Empathy was vital to evolution. And research shows the importance of compassion at work too. And thankfully, leadership skill courses are starting to focus more on compassion rather than strictness.
In their book Resonant Leadership, Annie McKee and Richard Boyatzis say that empathy and compassion “have a decidedly constructive effect on neurological functioning, psychological well-being, physical health and personal relationships.”
A study conducted by the Australian School of Business showed that empathy and compassionate in leadership was one of the single most important factors to profitability and productivity. This is backed-up by another study conducted at the University of southern California’s Annenberg School for Communication and Journalism, which showed that empathy is the most important leadership skill for bosses to possess.

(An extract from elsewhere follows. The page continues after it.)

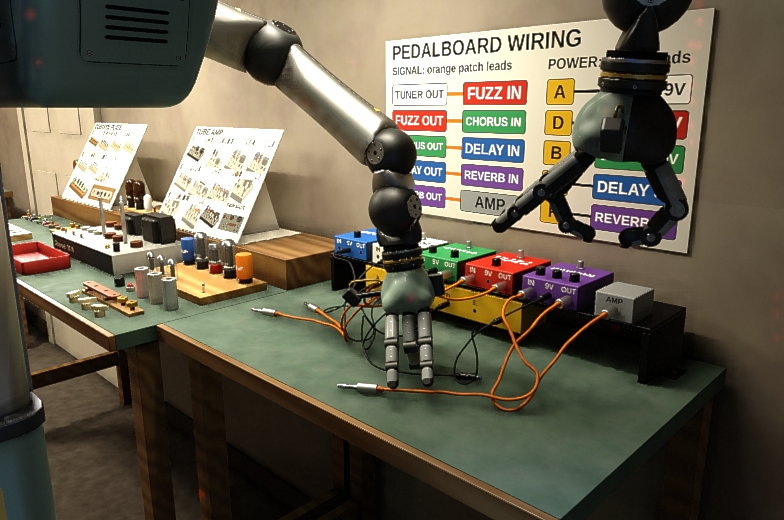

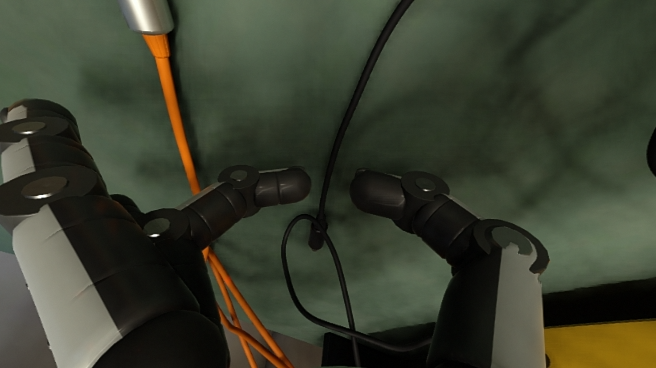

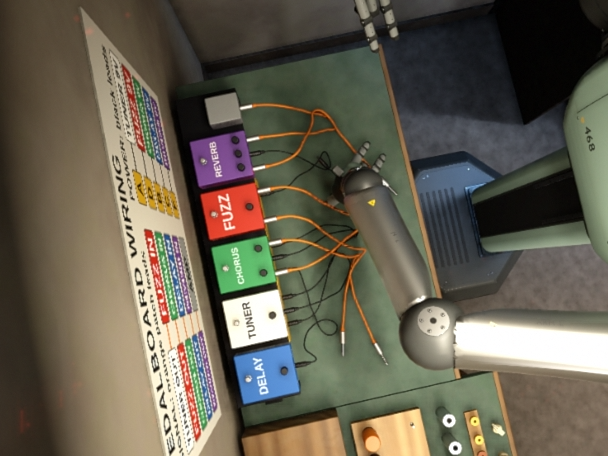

But you don’t need a masters degree in psychology to understand why empathy is important.
Highly empathic people understand others. And understanding others means being able to guide them through problems.

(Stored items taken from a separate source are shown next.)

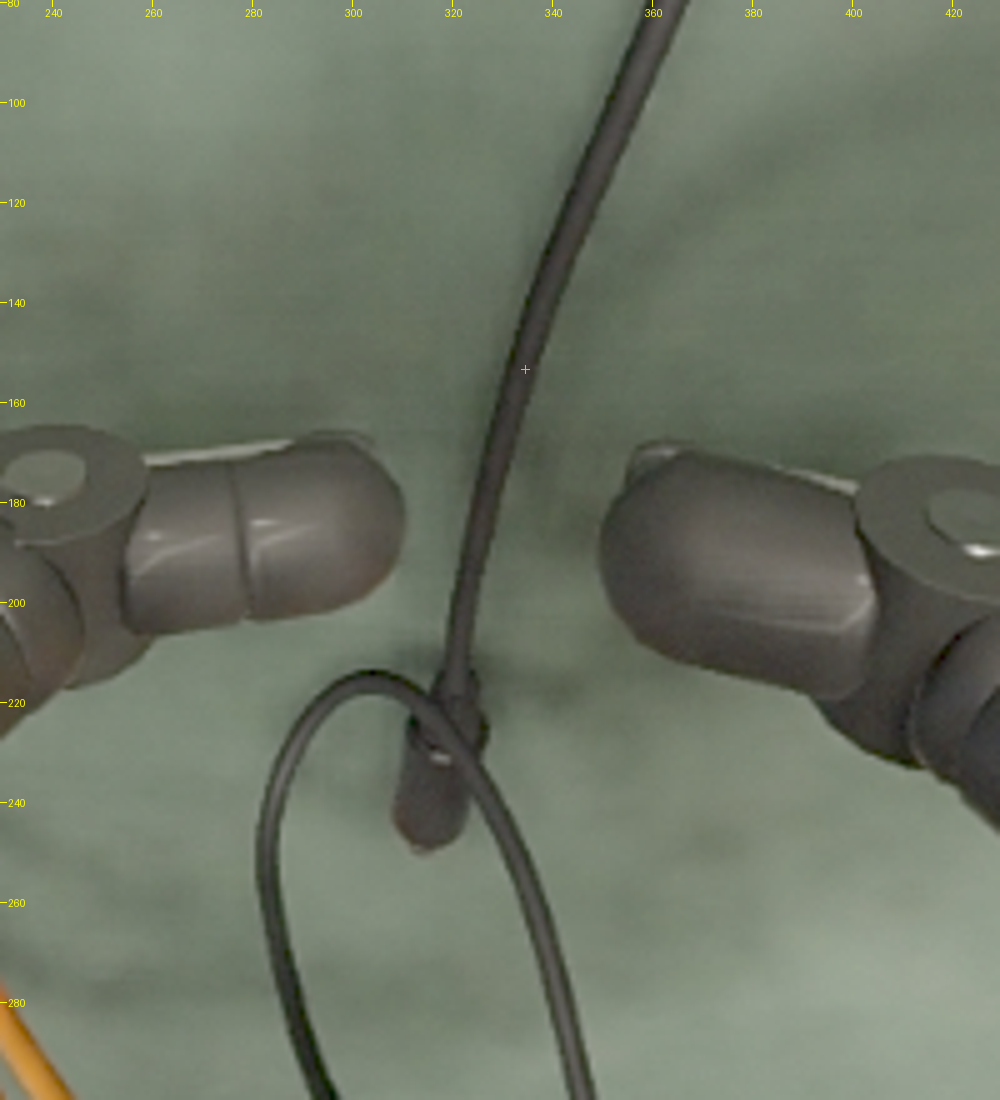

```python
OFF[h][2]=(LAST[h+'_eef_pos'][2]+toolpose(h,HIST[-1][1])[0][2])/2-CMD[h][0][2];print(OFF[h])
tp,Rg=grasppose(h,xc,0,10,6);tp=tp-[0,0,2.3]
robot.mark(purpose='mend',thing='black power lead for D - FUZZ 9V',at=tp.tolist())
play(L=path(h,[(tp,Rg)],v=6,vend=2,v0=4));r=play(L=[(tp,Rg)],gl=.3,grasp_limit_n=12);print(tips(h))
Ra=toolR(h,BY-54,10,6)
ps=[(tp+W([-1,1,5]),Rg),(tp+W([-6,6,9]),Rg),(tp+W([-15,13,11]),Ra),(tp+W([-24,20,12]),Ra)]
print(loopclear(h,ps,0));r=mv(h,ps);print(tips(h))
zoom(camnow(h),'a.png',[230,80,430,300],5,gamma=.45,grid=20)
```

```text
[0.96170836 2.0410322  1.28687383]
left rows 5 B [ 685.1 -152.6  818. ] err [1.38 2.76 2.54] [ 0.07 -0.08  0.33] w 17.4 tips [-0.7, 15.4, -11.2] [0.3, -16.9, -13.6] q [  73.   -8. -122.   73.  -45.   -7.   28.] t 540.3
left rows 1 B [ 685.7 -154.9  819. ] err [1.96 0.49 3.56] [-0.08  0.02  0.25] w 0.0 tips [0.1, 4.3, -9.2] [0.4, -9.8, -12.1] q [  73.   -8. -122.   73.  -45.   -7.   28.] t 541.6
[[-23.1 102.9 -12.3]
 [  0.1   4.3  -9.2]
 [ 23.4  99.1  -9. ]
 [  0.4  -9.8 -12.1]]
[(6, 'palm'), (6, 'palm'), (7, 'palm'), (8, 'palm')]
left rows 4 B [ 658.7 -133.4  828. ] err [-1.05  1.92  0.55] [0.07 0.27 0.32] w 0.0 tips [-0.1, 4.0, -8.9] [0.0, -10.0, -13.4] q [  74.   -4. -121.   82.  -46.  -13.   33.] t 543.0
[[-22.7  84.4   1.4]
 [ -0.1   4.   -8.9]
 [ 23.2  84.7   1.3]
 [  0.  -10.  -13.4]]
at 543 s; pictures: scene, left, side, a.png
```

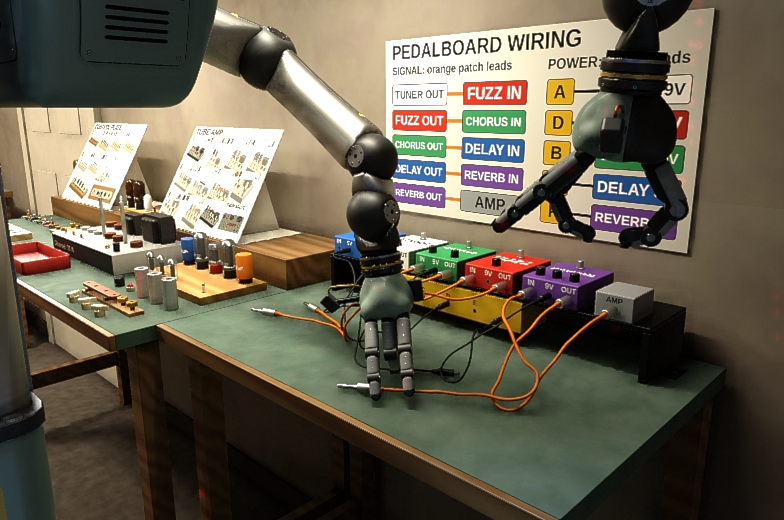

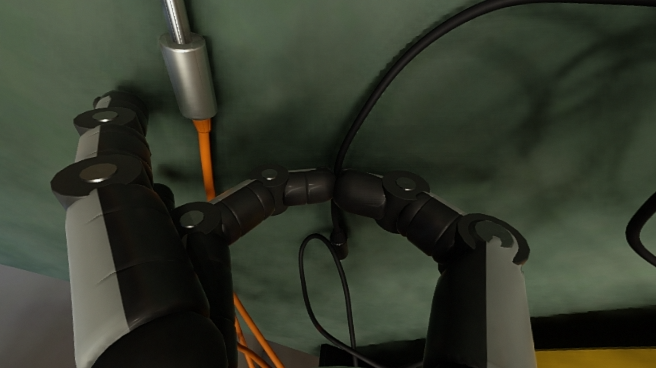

Where bullying bosses cause their employees to close-off and to keep quiet about problems, empathetic leaders make employees feel comfortable discussing issues. That can save many workplace complications, from a business perspective. And far more importantly, it saves both employees and bosses from stress that can cause serious health complications. And all it takes is a little compassion.
How to create compassion at work using meditation
Scientific research has proven that mindfulness is a powerful catalyst for compassion. In fact, compassion is one of the number one benefits of meditation.
Loving Kindness Meditation (Metta) is one of the best meditation techniques for creating compassion. This simple technique heightens empathy and compassion in as little as twenty minutes. The result is increased understanding and healthier communication. It’s a technique all leaders should use at least once a week.
Another fantastic exercise for compassion is mindfulness. This is a simple technique that is about being aware of the way we are feeling.
Too much stress at work is caused by mindlessness. When one employee or boss feels pressured and isn’t aware of how their feelings are influencing their behaviour, the result is headaches and stress for everyone. This can be remedied easily enough. By simply being mindful of the emotion and saying to ourselves “I’m feeling stressed and it’s affecting me” we can take control of the situation.
This is essential for bosses who let their stress effect their employees. All it takes is one moment to say,
“I feel stressed. I’m not going to let this effect my workers”. And this simple strategy can remove a lot of the stress from the workplace for everyone.
Mindfulness helps employees to be happy at work
While a bad boss can cause a lot of stress, it’s important that we be fair. Not all stress at work is caused by the boss. A lot of it is on the rest of us.
Just as the boss puts pressure on themselves to perform well, and can lack self compassion and be too hard on themselves, so can employees.
Self compassion is key.
In fact, self compassion is so important that I wrote a complete (free) guide to how you can use meditation to create self compassion.
What does it mean to have self compassion at work?:
- Accepting your mistakes and being gentle in your criticism
- Recognising when you need a break and taking it
- Not putting unreasonable expectations on yourself
Stop stress at work by encouraging compassion
Lack of self compassion in leaders or bosses causes them to put unfair pressure on employees. Employees then feel the need to live up to unreasonable expectations They then lack self compassion themselves when they miss the mark.
So what’s the answer?
- Practice self compassion
- Be compassionate to other people at work
- Accept mistakes
- Be gentle in criticism
- Control your own mind.
- Don’t let your emotions effect others at work
- Above all, aim for empathy, understanding, and compassion.